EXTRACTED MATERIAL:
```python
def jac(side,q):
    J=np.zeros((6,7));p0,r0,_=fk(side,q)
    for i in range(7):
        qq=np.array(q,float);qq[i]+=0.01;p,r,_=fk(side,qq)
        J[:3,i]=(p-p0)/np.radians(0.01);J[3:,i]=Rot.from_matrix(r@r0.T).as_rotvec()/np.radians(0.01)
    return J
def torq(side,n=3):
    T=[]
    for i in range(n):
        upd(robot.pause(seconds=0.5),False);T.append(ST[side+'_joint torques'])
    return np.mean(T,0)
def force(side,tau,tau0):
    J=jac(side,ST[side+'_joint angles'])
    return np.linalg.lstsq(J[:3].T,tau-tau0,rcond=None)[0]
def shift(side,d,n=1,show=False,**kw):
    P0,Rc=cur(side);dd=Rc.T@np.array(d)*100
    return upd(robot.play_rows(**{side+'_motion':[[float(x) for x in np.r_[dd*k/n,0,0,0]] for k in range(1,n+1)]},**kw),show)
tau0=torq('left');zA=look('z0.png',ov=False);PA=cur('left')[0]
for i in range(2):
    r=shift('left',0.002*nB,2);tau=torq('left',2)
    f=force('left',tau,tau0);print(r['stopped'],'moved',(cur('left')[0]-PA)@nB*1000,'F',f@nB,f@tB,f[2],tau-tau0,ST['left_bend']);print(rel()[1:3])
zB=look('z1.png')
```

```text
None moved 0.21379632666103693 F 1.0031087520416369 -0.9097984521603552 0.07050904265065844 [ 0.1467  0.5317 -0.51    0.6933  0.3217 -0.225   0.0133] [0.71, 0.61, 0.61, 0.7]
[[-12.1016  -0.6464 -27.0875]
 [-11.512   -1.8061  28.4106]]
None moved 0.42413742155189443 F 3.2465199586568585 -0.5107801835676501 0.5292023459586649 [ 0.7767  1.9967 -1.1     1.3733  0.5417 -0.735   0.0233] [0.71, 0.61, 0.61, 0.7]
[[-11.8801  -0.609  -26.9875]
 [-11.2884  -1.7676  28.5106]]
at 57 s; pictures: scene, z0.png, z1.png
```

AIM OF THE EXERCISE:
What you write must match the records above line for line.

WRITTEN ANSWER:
```python
def jac(side,q):
    J=np.zeros((6,7));p0,r0,_=fk(side,q)
    for i in range(7):
        qq=np.array(q,float);qq[i]+=0.01;p,r,_=fk(side,qq)
        J[:3,i]=(p-p0)/np.radians(0.01);J[3:,i]=Rot.from_matrix(r@r0.T).as_rotvec()/np.radians(0.01)
    return J
def torq(side,n=3):
    T=[]
    for i in range(n):
        upd(robot.pause(seconds=0.5),False);T.append(ST[side+'_joint torques'])
    return np.mean(T,0)
def force(side,tau,tau0):
    J=jac(side,ST[side+'_joint angles'])
    return np.linalg.lstsq(J[:3].T,tau-tau0,rcond=None)[0]
def shift(side,d,n=1,show=False,**kw):
    P0,Rc=cur(side);dd=Rc.T@np.array(d)*100
    return upd(robot.play_rows(**{side+'_motion':[[float(x) for x in np.r_[dd*k/n,0,0,0]] for k in range(1,n+1)]},**kw),show)
tau0=torq('left');zA=look('z0.png',ov=False);PA=cur('left')[0]
for i in range(2):
    r=shift('left',0.002*nB,2);tau=torq('left',2)
    f=force('left',tau,tau0);print(r['stopped'],'moved',(cur('left')[0]-PA)@nB*1000,'F',f@nB,f@tB,f[2],tau-tau0,ST['left_bend']);print(rel()[1:3])
zB=look('z1.png')
```

```text
None moved 0.21379632666103693 F 1.0031087520416369 -0.9097984521603552 0.07050904265065844 [ 0.1467  0.5317 -0.51    0.6933  0.3217 -0.225   0.0133] [0.71, 0.61, 0.61, 0.7]
[[-12.1016  -0.6464 -27.0875]
 [-11.512   -1.8061  28.4106]]
None moved 0.42413742155189443 F 3.2465199586568585 -0.5107801835676501 0.5292023459586649 [ 0.7767  1.9967 -1.1     1.3733  0.5417 -0.735   0.0233] [0.71, 0.61, 0.61, 0.7]
[[-11.8801  -0.609  -26.9875]
 [-11.2884  -1.7676  28.5106]]
at 57 s; pictures: scene, z0.png, z1.png
```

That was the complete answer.